Seasonal Transition for the Endurance Athlete
Many endurance athletes around the twin cities area are getting their final races in for the months ahead and as usual are looking for ways to stay sharp and conditioned during the off-season to prepare for their last race and get an accelerated start going into next year’s events.
Let’s talk about 2 concepts that we often discuss with patients:
- Resolving any issues that may have caused you pain during your races this summer/fall
- Transitioning well into your winter sport/activity to help you maintain your conditioning and enjoy the winter.

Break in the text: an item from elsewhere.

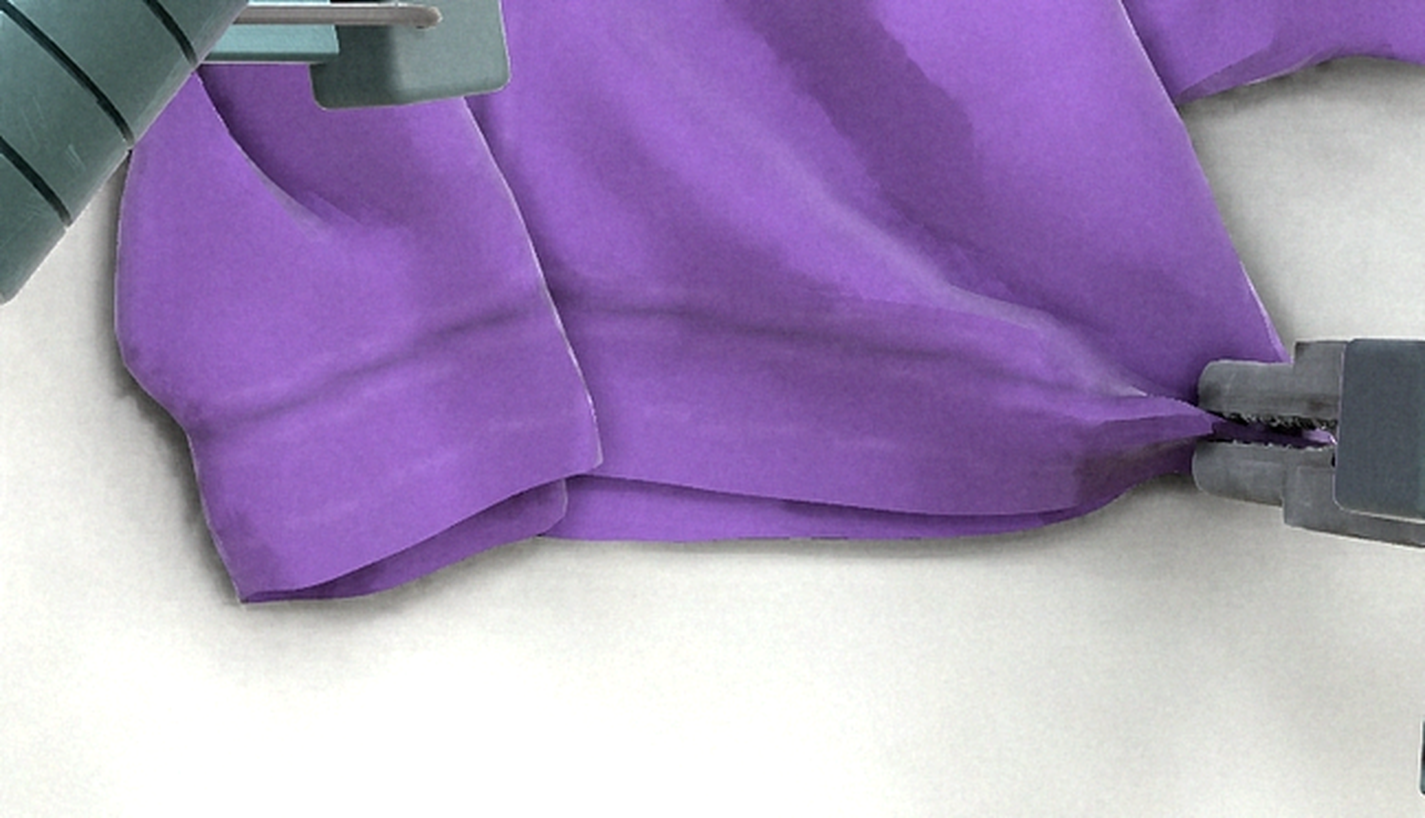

While we all make our final push for that last race this fall it is a perfect time to take a self-audit of your season and take inventory of what went well and what your limiting factors were.
Did you progress your training volume well? Or was it sporadic?
Were you pain-free? Or did you have an injury set-back that forced you to adjust your training.
Most patients will tell us that they just didn’t know where to start once they started hurting. Often times it comes down to sorting out what variables are contributing to their pain cycle, and what variables are good to keep in their training progression along with treatment to get them back in running form.
If you have unanswered questions we recommend that you first start with researching your topic from a trustworthy source. We have put together an online group of runners that are committed to supporting each other and learning from one-another for this very reason called the Odom Running Club. Feel free to join to get started there.
Additionally, we regularly perform video gait analysis to pinpoint biomechanical regions that can be adjusted to improve running economy, performance, and build resilience in a runners gait pattern. If you are interested in getting a gait analysis or being evaluated by our Odom Team made up of our Sports Medicine Physician, Doctors of Physical Therapy, and carefully selected therapy team feel free to call in today at 952-224-1919. We also are able to offer nutritional services from our Registered Dietitian to help give our endurance athletes a nutritional plan to keep them competitive and help them recover well.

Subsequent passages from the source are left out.